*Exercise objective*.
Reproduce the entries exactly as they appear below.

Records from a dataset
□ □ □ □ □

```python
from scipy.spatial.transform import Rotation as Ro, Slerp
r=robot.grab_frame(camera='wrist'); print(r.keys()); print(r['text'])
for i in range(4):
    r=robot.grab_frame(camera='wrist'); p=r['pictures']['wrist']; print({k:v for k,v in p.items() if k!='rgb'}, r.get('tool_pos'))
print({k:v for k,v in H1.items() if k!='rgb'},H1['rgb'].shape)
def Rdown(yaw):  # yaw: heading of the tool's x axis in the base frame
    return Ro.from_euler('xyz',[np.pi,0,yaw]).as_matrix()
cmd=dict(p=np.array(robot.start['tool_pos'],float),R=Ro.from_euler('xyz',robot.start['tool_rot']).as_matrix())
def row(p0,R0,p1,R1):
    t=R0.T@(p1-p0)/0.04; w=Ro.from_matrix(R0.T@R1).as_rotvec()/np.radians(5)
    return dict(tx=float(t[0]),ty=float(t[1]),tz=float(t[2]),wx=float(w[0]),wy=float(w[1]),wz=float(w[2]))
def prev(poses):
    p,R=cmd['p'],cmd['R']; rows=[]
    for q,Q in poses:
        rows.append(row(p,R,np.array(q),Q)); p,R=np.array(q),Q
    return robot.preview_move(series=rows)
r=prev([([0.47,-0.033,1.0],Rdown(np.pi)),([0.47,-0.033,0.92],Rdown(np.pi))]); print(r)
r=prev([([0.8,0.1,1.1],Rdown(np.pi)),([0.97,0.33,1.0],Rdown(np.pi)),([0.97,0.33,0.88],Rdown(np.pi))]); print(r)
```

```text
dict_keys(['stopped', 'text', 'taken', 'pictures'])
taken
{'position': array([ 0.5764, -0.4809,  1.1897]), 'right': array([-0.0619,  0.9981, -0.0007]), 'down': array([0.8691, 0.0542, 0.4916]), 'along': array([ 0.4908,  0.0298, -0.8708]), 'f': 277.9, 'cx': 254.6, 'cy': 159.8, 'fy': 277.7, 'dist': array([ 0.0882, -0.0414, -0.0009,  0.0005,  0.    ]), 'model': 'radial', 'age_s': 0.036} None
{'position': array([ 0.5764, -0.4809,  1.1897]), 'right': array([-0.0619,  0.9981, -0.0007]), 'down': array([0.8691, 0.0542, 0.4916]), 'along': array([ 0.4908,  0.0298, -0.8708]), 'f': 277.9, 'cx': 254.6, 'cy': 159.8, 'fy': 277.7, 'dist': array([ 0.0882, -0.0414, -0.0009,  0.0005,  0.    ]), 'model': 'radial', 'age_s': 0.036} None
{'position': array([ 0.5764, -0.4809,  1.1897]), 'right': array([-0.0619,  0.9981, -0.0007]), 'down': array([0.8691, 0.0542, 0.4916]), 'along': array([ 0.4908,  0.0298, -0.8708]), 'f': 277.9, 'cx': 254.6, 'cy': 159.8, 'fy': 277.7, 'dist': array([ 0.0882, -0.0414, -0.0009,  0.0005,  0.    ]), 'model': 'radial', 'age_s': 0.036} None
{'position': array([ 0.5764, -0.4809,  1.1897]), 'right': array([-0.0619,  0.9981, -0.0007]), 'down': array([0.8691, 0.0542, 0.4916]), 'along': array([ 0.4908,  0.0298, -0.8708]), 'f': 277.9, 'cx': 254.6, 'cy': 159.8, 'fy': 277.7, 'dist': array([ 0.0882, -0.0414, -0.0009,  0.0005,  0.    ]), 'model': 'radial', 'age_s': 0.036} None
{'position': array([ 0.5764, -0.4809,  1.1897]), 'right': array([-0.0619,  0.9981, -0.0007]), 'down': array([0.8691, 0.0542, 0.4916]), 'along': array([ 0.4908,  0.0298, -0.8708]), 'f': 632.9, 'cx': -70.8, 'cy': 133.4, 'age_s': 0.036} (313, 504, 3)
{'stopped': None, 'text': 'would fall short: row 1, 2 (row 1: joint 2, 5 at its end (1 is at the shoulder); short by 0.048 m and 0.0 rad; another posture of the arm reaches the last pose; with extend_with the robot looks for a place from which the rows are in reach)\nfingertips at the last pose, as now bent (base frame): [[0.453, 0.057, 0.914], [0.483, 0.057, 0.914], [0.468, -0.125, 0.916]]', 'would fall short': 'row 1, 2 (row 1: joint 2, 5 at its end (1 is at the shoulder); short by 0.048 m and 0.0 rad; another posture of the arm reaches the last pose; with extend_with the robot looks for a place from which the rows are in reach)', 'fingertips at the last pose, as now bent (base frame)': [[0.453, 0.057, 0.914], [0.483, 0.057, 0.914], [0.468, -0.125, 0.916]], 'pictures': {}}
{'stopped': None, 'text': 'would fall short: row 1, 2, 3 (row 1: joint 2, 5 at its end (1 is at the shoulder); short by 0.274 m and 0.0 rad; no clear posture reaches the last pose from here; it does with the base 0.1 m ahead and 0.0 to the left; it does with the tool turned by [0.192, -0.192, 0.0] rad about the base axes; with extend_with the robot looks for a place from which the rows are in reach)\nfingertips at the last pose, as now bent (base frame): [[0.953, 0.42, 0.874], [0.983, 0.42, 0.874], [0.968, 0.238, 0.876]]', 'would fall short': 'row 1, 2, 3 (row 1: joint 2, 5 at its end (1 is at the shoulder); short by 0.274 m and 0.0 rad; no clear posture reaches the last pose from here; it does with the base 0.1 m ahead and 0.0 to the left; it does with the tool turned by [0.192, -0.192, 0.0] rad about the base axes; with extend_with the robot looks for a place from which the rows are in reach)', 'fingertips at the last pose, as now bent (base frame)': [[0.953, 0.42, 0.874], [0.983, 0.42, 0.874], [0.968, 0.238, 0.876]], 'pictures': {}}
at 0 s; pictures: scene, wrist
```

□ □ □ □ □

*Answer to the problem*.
```python
from scipy.spatial.transform import Rotation as Ro, Slerp
r=robot.grab_frame(camera='wrist'); print(r.keys()); print(r['text'])
for i in range(4):
    r=robot.grab_frame(camera='wrist'); p=r['pictures']['wrist']; print({k:v for k,v in p.items() if k!='rgb'}, r.get('tool_pos'))
print({k:v for k,v in H1.items() if k!='rgb'},H1['rgb'].shape)
def Rdown(yaw):  # yaw: heading of the tool's x axis in the base frame
    return Ro.from_euler('xyz',[np.pi,0,yaw]).as_matrix()
cmd=dict(p=np.array(robot.start['tool_pos'],float),R=Ro.from_euler('xyz',robot.start['tool_rot']).as_matrix())
def row(p0,R0,p1,R1):
    t=R0.T@(p1-p0)/0.04; w=Ro.from_matrix(R0.T@R1).as_rotvec()/np.radians(5)
    return dict(tx=float(t[0]),ty=float(t[1]),tz=float(t[2]),wx=float(w[0]),wy=float(w[1]),wz=float(w[2]))
def prev(poses):
    p,R=cmd['p'],cmd['R']; rows=[]
    for q,Q in poses:
        rows.append(row(p,R,np.array(q),Q)); p,R=np.array(q),Q
    return robot.preview_move(series=rows)
r=prev([([0.47,-0.033,1.0],Rdown(np.pi)),([0.47,-0.033,0.92],Rdown(np.pi))]); print(r)
r=prev([([0.8,0.1,1.1],Rdown(np.pi)),([0.97,0.33,1.0],Rdown(np.pi)),([0.97,0.33,0.88],Rdown(np.pi))]); print(r)
```

```text
dict_keys(['stopped', 'text', 'taken', 'pictures'])
taken
{'position': array([ 0.5764, -0.4809,  1.1897]), 'right': array([-0.0619,  0.9981, -0.0007]), 'down': array([0.8691, 0.0542, 0.4916]), 'along': array([ 0.4908,  0.0298, -0.8708]), 'f': 277.9, 'cx': 254.6, 'cy': 159.8, 'fy': 277.7, 'dist': array([ 0.0882, -0.0414, -0.0009,  0.0005,  0.    ]), 'model': 'radial', 'age_s': 0.036} None
{'position': array([ 0.5764, -0.4809,  1.1897]), 'right': array([-0.0619,  0.9981, -0.0007]), 'down': array([0.8691, 0.0542, 0.4916]), 'along': array([ 0.4908,  0.0298, -0.8708]), 'f': 277.9, 'cx': 254.6, 'cy': 159.8, 'fy': 277.7, 'dist': array([ 0.0882, -0.0414, -0.0009,  0.0005,  0.    ]), 'model': 'radial', 'age_s': 0.036} None
{'position': array([ 0.5764, -0.4809,  1.1897]), 'right': array([-0.0619,  0.9981, -0.0007]), 'down': array([0.8691, 0.0542, 0.4916]), 'along': array([ 0.4908,  0.0298, -0.8708]), 'f': 277.9, 'cx': 254.6, 'cy': 159.8, 'fy': 277.7, 'dist': array([ 0.0882, -0.0414, -0.0009,  0.0005,  0.    ]), 'model': 'radial', 'age_s': 0.036} None
{'position': array([ 0.5764, -0.4809,  1.1897]), 'right': array([-0.0619,  0.9981, -0.0007]), 'down': array([0.8691, 0.0542, 0.4916]), 'along': array([ 0.4908,  0.0298, -0.8708]), 'f': 277.9, 'cx': 254.6, 'cy': 159.8, 'fy': 277.7, 'dist': array([ 0.0882, -0.0414, -0.0009,  0.0005,  0.    ]), 'model': 'radial', 'age_s': 0.036} None
{'position': array([ 0.5764, -0.4809,  1.1897]), 'right': array([-0.0619,  0.9981, -0.0007]), 'down': array([0.8691, 0.0542, 0.4916]), 'along': array([ 0.4908,  0.0298, -0.8708]), 'f': 632.9, 'cx': -70.8, 'cy': 133.4, 'age_s': 0.036} (313, 504, 3)
{'stopped': None, 'text': 'would fall short: row 1, 2 (row 1: joint 2, 5 at its end (1 is at the shoulder); short by 0.048 m and 0.0 rad; another posture of the arm reaches the last pose; with extend_with the robot looks for a place from which the rows are in reach)\nfingertips at the last pose, as now bent (base frame): [[0.453, 0.057, 0.914], [0.483, 0.057, 0.914], [0.468, -0.125, 0.916]]', 'would fall short': 'row 1, 2 (row 1: joint 2, 5 at its end (1 is at the shoulder); short by 0.048 m and 0.0 rad; another posture of the arm reaches the last pose; with extend_with the robot looks for a place from which the rows are in reach)', 'fingertips at the last pose, as now bent (base frame)': [[0.453, 0.057, 0.914], [0.483, 0.057, 0.914], [0.468, -0.125, 0.916]], 'pictures': {}}
{'stopped': None, 'text': 'would fall short: row 1, 2, 3 (row 1: joint 2, 5 at its end (1 is at the shoulder); short by 0.274 m and 0.0 rad; no clear posture reaches the last pose from here; it does with the base 0.1 m ahead and 0.0 to the left; it does with the tool turned by [0.192, -0.192, 0.0] rad about the base axes; with extend_with the robot looks for a place from which the rows are in reach)\nfingertips at the last pose, as now bent (base frame): [[0.953, 0.42, 0.874], [0.983, 0.42, 0.874], [0.968, 0.238, 0.876]]', 'would fall short': 'row 1, 2, 3 (row 1: joint 2, 5 at its end (1 is at the shoulder); short by 0.274 m and 0.0 rad; no clear posture reaches the last pose from here; it does with the base 0.1 m ahead and 0.0 to the left; it does with the tool turned by [0.192, -0.192, 0.0] rad about the base axes; with extend_with the robot looks for a place from which the rows are in reach)', 'fingertips at the last pose, as now bent (base frame)': [[0.953, 0.42, 0.874], [0.983, 0.42, 0.874], [0.968, 0.238, 0.876]], 'pictures': {}}
at 0 s; pictures: scene, wrist
```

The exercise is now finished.